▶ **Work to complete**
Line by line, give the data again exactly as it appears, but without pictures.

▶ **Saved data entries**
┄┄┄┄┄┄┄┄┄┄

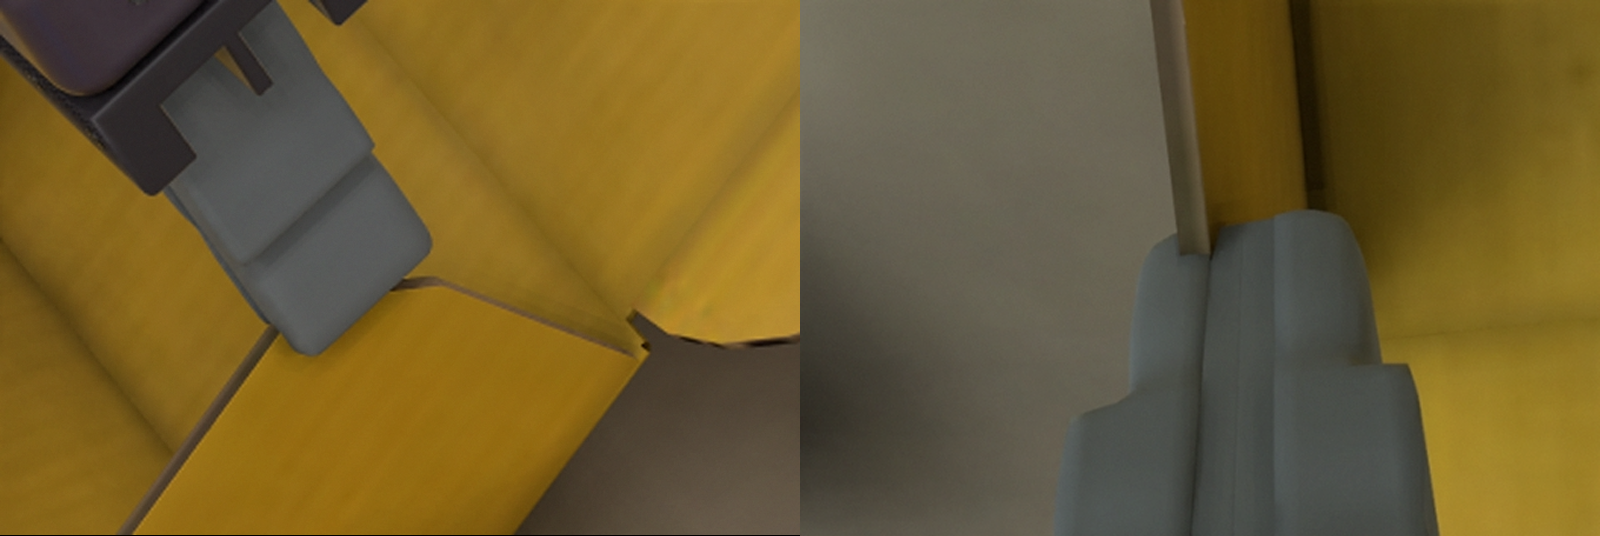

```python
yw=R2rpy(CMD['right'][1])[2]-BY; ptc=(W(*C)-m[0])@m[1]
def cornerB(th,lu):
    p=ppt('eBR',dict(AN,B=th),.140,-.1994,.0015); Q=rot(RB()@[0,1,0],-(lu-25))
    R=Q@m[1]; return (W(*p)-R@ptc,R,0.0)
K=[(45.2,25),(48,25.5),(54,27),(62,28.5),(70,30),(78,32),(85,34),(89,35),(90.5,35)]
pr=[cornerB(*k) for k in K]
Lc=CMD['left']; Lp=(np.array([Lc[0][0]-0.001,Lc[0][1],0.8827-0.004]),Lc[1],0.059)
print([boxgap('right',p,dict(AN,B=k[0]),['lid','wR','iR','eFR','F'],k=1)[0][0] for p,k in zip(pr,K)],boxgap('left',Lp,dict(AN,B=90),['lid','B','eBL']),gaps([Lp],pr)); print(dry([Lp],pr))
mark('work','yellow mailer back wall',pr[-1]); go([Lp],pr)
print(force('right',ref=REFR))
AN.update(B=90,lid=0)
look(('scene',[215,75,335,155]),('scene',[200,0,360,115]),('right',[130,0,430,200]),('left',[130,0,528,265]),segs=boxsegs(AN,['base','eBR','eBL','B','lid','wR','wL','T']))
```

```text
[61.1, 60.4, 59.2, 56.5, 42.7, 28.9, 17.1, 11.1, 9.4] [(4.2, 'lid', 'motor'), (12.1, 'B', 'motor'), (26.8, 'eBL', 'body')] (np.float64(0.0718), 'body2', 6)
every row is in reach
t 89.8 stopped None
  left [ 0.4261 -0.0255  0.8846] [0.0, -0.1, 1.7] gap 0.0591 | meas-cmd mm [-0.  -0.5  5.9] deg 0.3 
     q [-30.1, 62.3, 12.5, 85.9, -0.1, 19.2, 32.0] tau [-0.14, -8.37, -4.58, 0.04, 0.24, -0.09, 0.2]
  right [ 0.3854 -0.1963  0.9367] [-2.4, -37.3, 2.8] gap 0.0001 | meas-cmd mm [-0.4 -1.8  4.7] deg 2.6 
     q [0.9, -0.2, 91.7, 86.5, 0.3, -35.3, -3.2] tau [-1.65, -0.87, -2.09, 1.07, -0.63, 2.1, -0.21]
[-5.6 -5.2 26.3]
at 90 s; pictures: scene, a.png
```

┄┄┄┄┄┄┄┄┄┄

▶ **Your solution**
```python
yw=R2rpy(CMD['right'][1])[2]-BY; ptc=(W(*C)-m[0])@m[1]
def cornerB(th,lu):
    p=ppt('eBR',dict(AN,B=th),.140,-.1994,.0015); Q=rot(RB()@[0,1,0],-(lu-25))
    R=Q@m[1]; return (W(*p)-R@ptc,R,0.0)
K=[(45.2,25),(48,25.5),(54,27),(62,28.5),(70,30),(78,32),(85,34),(89,35),(90.5,35)]
pr=[cornerB(*k) for k in K]
Lc=CMD['left']; Lp=(np.array([Lc[0][0]-0.001,Lc[0][1],0.8827-0.004]),Lc[1],0.059)
print([boxgap('right',p,dict(AN,B=k[0]),['lid','wR','iR','eFR','F'],k=1)[0][0] for p,k in zip(pr,K)],boxgap('left',Lp,dict(AN,B=90),['lid','B','eBL']),gaps([Lp],pr)); print(dry([Lp],pr))
mark('work','yellow mailer back wall',pr[-1]); go([Lp],pr)
print(force('right',ref=REFR))
AN.update(B=90,lid=0)
look(('scene',[215,75,335,155]),('scene',[200,0,360,115]),('right',[130,0,430,200]),('left',[130,0,528,265]),segs=boxsegs(AN,['base','eBR','eBL','B','lid','wR','wL','T']))
```

```text
[61.1, 60.4, 59.2, 56.5, 42.7, 28.9, 17.1, 11.1, 9.4] [(4.2, 'lid', 'motor'), (12.1, 'B', 'motor'), (26.8, 'eBL', 'body')] (np.float64(0.0718), 'body2', 6)
every row is in reach
t 89.8 stopped None
  left [ 0.4261 -0.0255  0.8846] [0.0, -0.1, 1.7] gap 0.0591 | meas-cmd mm [-0.  -0.5  5.9] deg 0.3 
     q [-30.1, 62.3, 12.5, 85.9, -0.1, 19.2, 32.0] tau [-0.14, -8.37, -4.58, 0.04, 0.24, -0.09, 0.2]
  right [ 0.3854 -0.1963  0.9367] [-2.4, -37.3, 2.8] gap 0.0001 | meas-cmd mm [-0.4 -1.8  4.7] deg 2.6 
     q [0.9, -0.2, 91.7, 86.5, 0.3, -35.3, -3.2] tau [-1.65, -0.87, -2.09, 1.07, -0.63, 2.1, -0.21]
[-5.6 -5.2 26.3]
at 90 s; pictures: scene, a.png
```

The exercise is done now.